While Kasich's target audience appears to be America's cowboys, Marco Rubio's latest ad is going for residents of a particular state: South Carolina. The commercial plays up Rep. Trey Gowdy's endorsement for Rubio, but there's so much more to this brief clip than meets the eye. With an advertisement titled, "Nobody better," I'm expecting a whole slew of reasons why Rubio is my guy and the country's guy. The golden audio of Gowdy that Rubio's super-PAC picked, though, has him saying Rubio is the best on two issues: public safety and national security. And these two — when you think more generally — are actually kind of just one issue.
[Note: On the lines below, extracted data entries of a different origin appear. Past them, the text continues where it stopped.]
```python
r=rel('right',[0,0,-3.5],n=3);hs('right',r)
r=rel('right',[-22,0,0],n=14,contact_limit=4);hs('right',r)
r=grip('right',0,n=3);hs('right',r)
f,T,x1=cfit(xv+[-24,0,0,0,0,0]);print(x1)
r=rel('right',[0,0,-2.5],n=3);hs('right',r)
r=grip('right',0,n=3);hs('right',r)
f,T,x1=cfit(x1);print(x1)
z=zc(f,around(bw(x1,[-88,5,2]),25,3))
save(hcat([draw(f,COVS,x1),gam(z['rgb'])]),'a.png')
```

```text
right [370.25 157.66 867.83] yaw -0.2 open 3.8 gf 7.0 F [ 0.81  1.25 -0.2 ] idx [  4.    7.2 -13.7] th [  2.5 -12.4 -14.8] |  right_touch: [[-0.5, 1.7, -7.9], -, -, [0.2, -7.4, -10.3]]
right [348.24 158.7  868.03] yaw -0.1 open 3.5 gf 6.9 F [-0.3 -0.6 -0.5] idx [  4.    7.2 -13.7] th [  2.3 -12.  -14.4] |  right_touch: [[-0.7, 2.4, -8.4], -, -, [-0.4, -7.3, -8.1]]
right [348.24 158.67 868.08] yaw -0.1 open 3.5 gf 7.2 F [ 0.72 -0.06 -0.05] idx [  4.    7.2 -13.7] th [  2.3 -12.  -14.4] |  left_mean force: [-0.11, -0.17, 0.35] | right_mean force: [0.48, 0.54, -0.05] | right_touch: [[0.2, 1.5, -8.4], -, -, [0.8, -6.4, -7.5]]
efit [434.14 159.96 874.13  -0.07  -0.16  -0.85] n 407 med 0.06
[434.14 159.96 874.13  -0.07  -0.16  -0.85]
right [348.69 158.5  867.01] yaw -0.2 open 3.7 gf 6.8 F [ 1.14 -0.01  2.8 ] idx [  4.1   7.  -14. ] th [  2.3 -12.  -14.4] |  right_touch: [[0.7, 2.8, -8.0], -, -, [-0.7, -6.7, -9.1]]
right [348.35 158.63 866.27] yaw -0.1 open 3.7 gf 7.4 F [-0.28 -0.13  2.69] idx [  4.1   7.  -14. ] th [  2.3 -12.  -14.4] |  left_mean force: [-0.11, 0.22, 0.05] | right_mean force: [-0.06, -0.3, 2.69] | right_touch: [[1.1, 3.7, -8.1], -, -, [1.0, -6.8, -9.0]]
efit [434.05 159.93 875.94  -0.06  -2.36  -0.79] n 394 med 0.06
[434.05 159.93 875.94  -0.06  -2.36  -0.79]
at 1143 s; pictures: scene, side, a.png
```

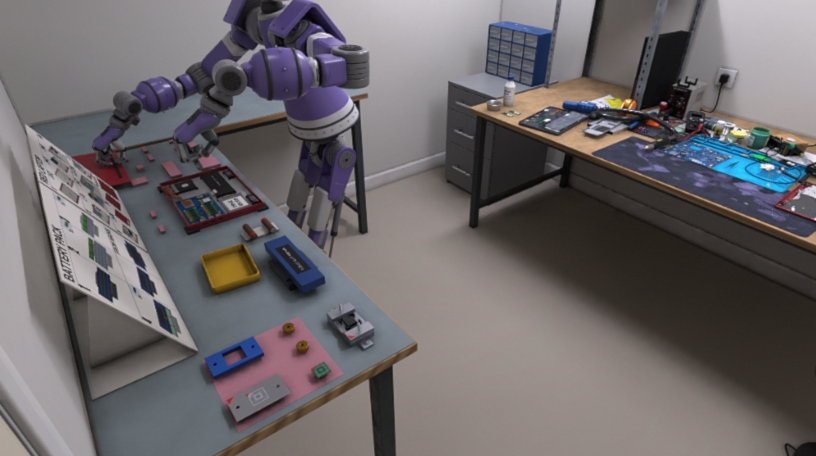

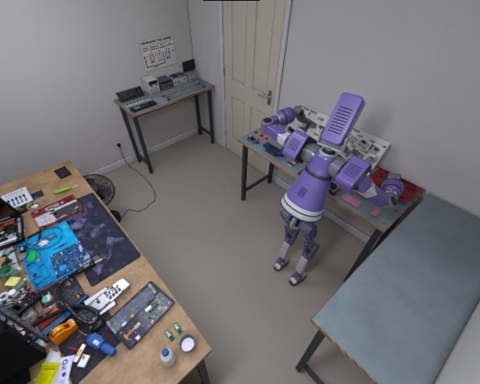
It may be a bit predictable to tell you that frontrunner Donald Trump's first TV spot, released on Jan. 4, is in all ways the main attraction, but there's just no getting around it. I apologize, but the advertisement is an audio-visual masterpiece. With no apparent need to put information into context, the ad jumps right in with, "The politicians can pretend it's something else, but Donald Trump calls it radical Islamic terrorism." Trump's always been more of a pronoun guy, I suppose, but eight seconds in and I'm lost in a deep fog of vagueness.

And how long is that proposed ban on Muslims from entering the U.S., Mr. TV Narrator? "Until we can figure out what's going on," Mr. Narrator explains. Then comes a quick bit about cutting the head off ISIS, taking their oil, and, of course, making Mexico pay for a wall before a finale of triumphant music and applause.

It made me laugh — in that trying-to-refrain-from-true-hysterics kind of way. It made me cry — like, really cry. All I need for the next round of TV spots is a pair of 3D glasses, so I can get the feeling that I'm right by Kasich's side in that Dodge pickup.